About Chromosome Painting: • Chromosome Painting – the term first used by Pinkel et. Al in 1988. • Chromosome painting was developed independently by research teams at Lawrence Livermore National Laboratories and at Yale University. • In-Situ Hybridization technique was developed by Joseph G Gall, Mary Iou Pardue and John et. al in 1969. • FISH was first applied to plant cytogenetics by Leitch et. al in 1991. Fluorescence in situ hybridization (FISH): Fluorescence in situ hybridization (FISH) is a molecular cytogenetic technique that uses fluorescent probes that bind to only those parts of a nucleic acid sequence with a high degree of sequence complementarity.

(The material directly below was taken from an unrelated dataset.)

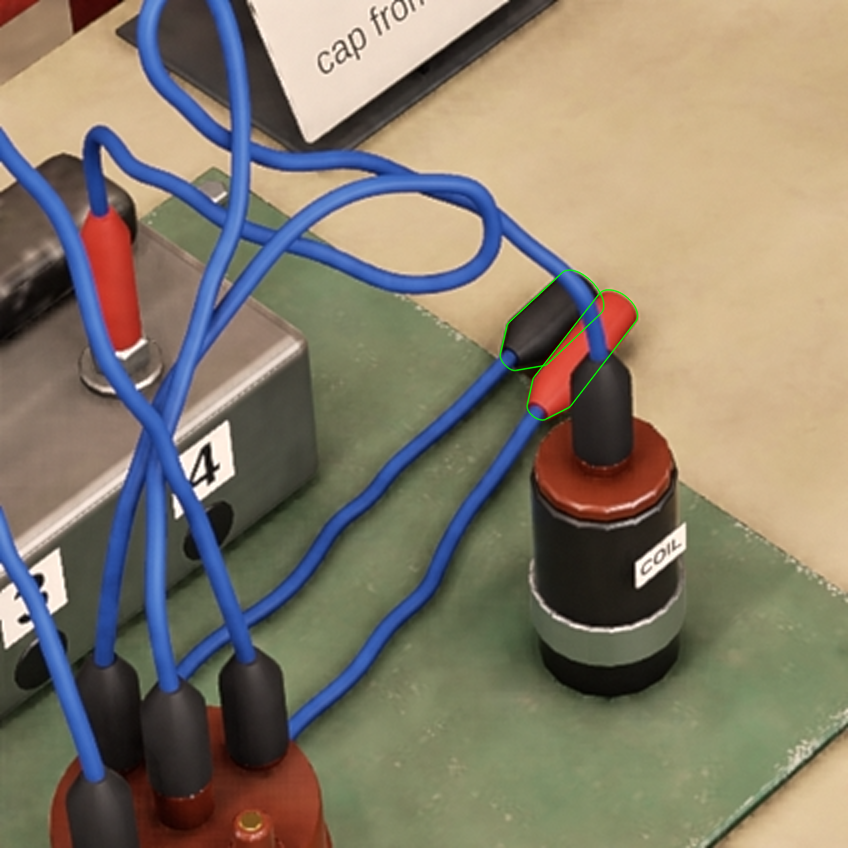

Procedure of FISH: Flow sorted chromosomes(Probe) Amplification by PCR Tagged with fluorophores Denature the probes at 65⁰C for 10 mins Prepare slides with metaphase chromosomes (target) Dehydrate (in ethanol) & denature in 70⁰C of metaphase fixed chromosomes Incubate probe & unlabelled DNA at 37⁰C for 4-16 hours Wash & detect with fluorocent microscope
Types of probes used in FISH: 1. Locus specific probes: Bind to particular region of chromosome, used for specific gene identification. 2. Centromeric or Alphoid probes: Made from repetitive sequences, used for searching missing part of genes. 3. Whole chromosome probes: Collection of smaller probes which binds with target chromosome along the length. Types of FISH: • Stellaris RNA FISH: It is a single molecule RNA FISH, detects & quantifies the m-RNA & other long RNA in tissues. • Fiber FISH: FISH technique by attaching chromosomes linearly stretched out on slides. • Q-FISH: Combines peptide nucleic acid (PNA) & computer software, used for telomere length research.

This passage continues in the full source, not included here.